My city council publishes their agenda and minutes to every meeting. I can also watch the city council meeting remotely. Plus I can text the Mayor directly if I have an issue or a question. Very efficient.
Kurt, watching the livestream works a little better for us retired guys but I doubt most working folks have the time for it. Even so, reporters should do a lot more than report on meetings. They need to be talking to sources, getting info that doesn’t show up on agendas or at the council table. It’s great that you have those resources and that you take advantage of them, though!
I knew it was bad but not this bad. Even if we could revive an interest in journalism as a career; where would the jobs be? How do we get newspapers back in small towns and not have them own and operated by big conglomerates? America is found on the streets in small town America. It is the best picture we have of what's happening and how people feel about it. I saw so many small town papers eaten up by larger city papers but there were a few still fighting.

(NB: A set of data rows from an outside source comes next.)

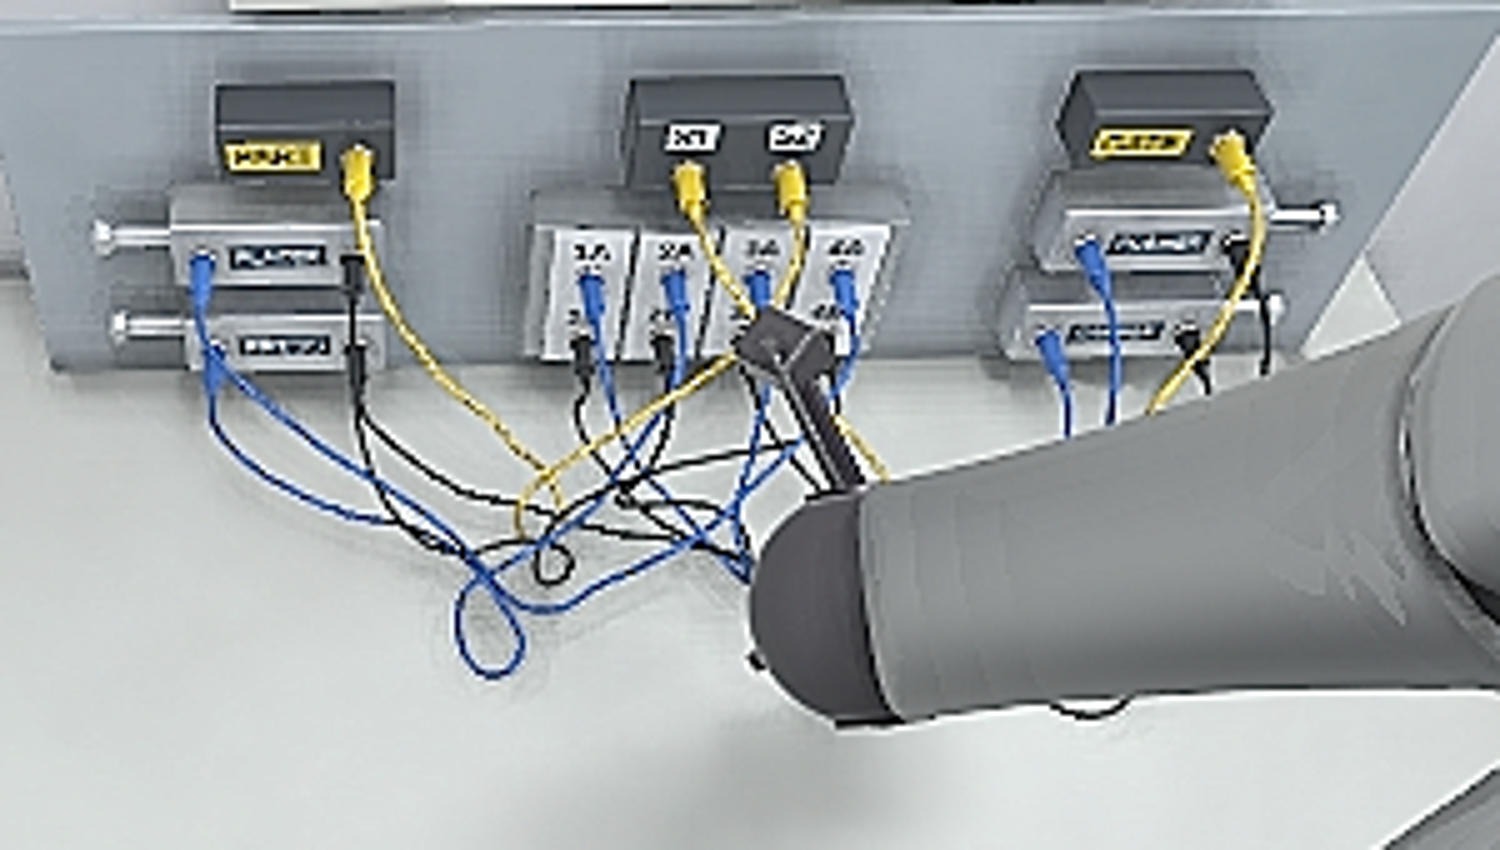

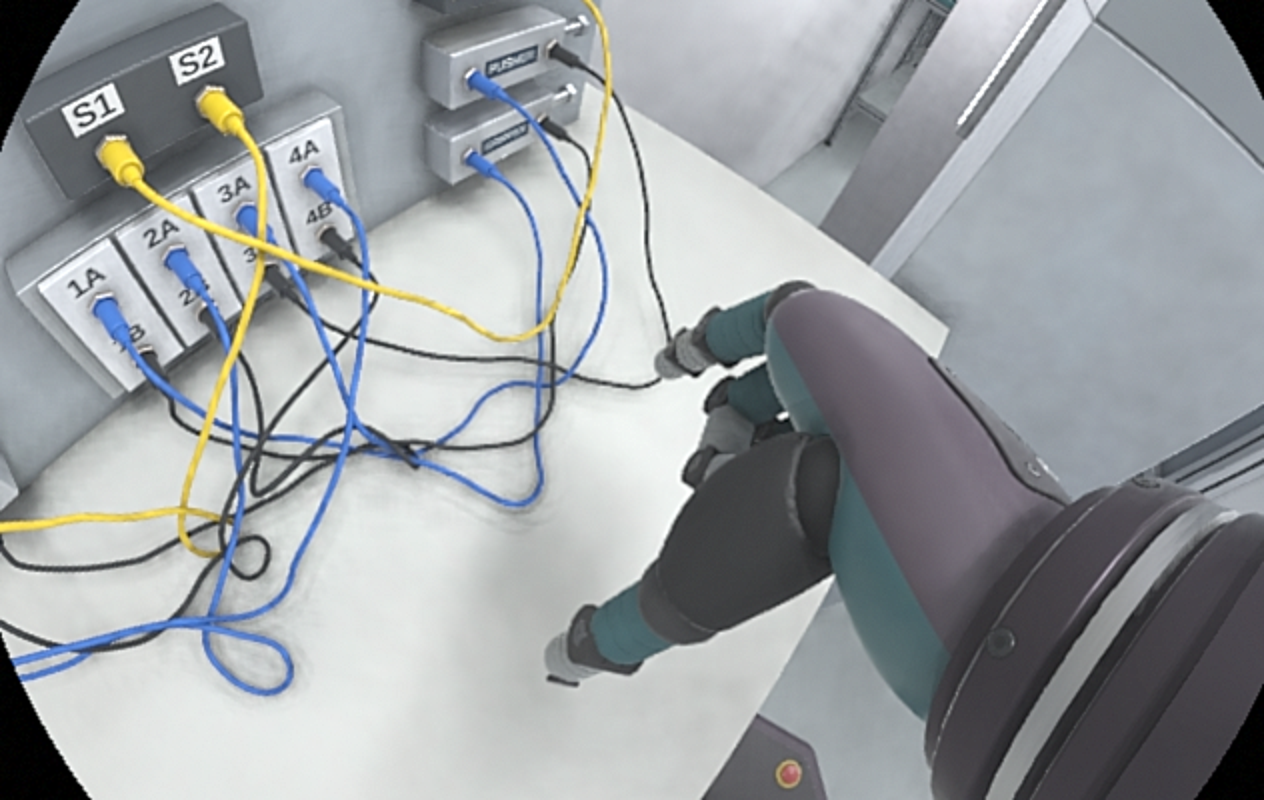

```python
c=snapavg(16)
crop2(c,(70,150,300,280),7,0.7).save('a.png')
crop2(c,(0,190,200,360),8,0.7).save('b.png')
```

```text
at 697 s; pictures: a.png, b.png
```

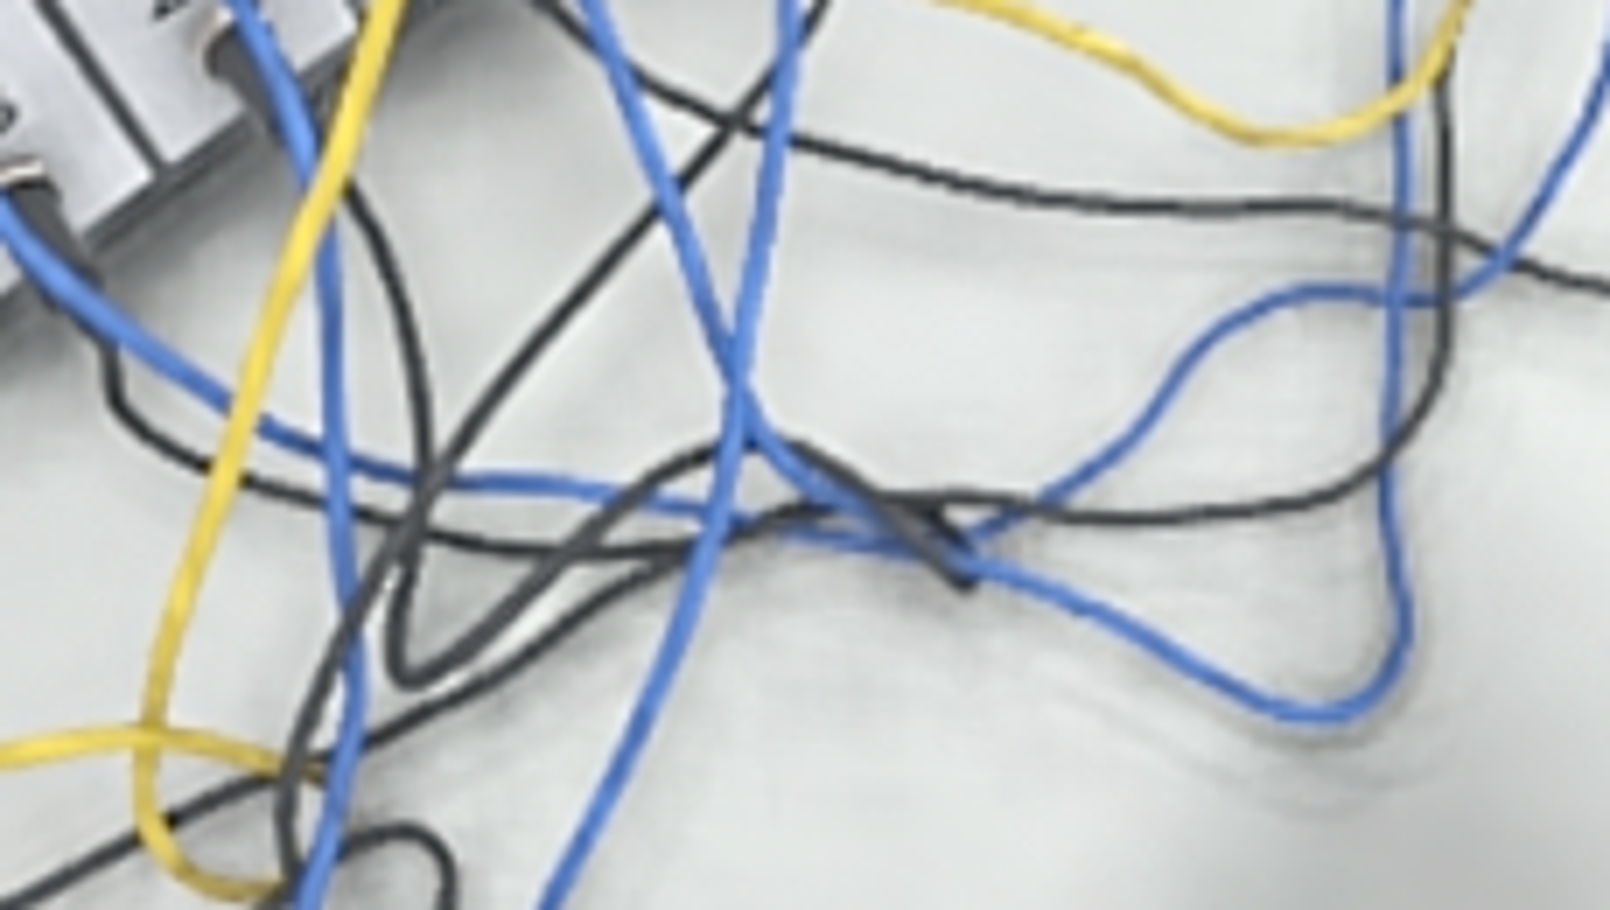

Now Newspaper offices are more likely to be museums.
Great column. Wish you had a good solution.
Me, too. People way smarter than me have been trying to figure it out for a decade or more. Nobody has found a wildly successful model. The wealthy benevolent owner worked for a while with Warren Buffett and Jeff Bezos but not anymore. Nonprofits like Iowa Capital Dispatch are niche operations with small staffs. Public funding is subject to the political whims of those in power, as we’re seeing these days.

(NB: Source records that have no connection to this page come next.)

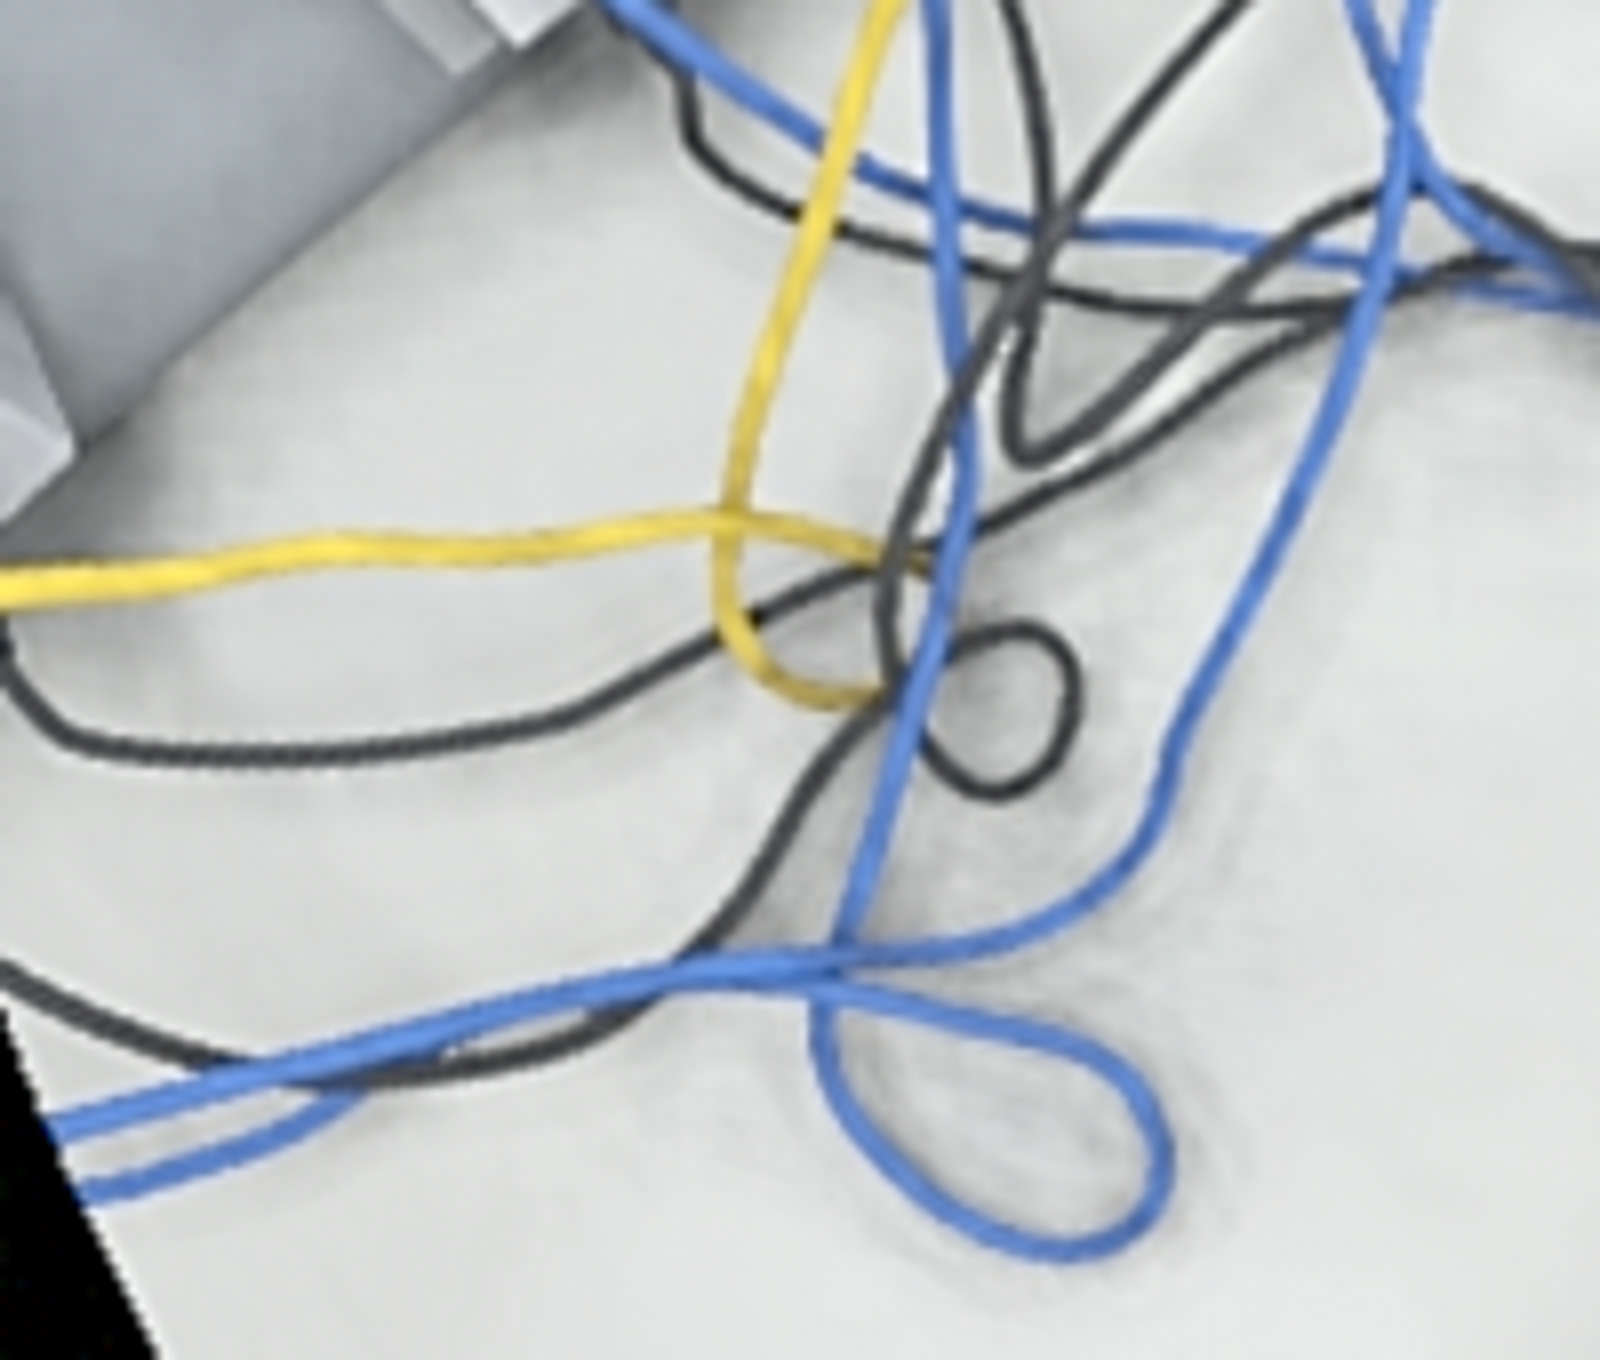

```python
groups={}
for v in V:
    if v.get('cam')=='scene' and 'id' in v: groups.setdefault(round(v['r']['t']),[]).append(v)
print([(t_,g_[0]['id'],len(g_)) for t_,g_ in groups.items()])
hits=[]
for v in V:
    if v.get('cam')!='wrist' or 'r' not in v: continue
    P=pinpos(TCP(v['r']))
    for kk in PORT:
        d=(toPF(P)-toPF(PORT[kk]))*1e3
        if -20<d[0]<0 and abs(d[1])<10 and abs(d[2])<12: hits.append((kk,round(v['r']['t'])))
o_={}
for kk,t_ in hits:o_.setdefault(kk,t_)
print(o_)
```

Controlling information; its content, accuracy, focus, frequency, editorial integrity, and quality is largely determined by a handful of organizations worldwide. Media manipulation was the primary determinant factor in the 2024 election. The loss of local investigative reporting has given elected officials the opportunity to ignore the will of constituents, consolidate power and corrupt the system through gerrymandering, donation influenced legislation and willful disregard of transparency.
As I was reading my Storm Lake Times Pilot yesterday, it brought back memories of how papers used to be. Who is really watching anything? That takes staff. As an 'old time' City of DMer, we sometimes picked which paper got the story--Register or Tribune.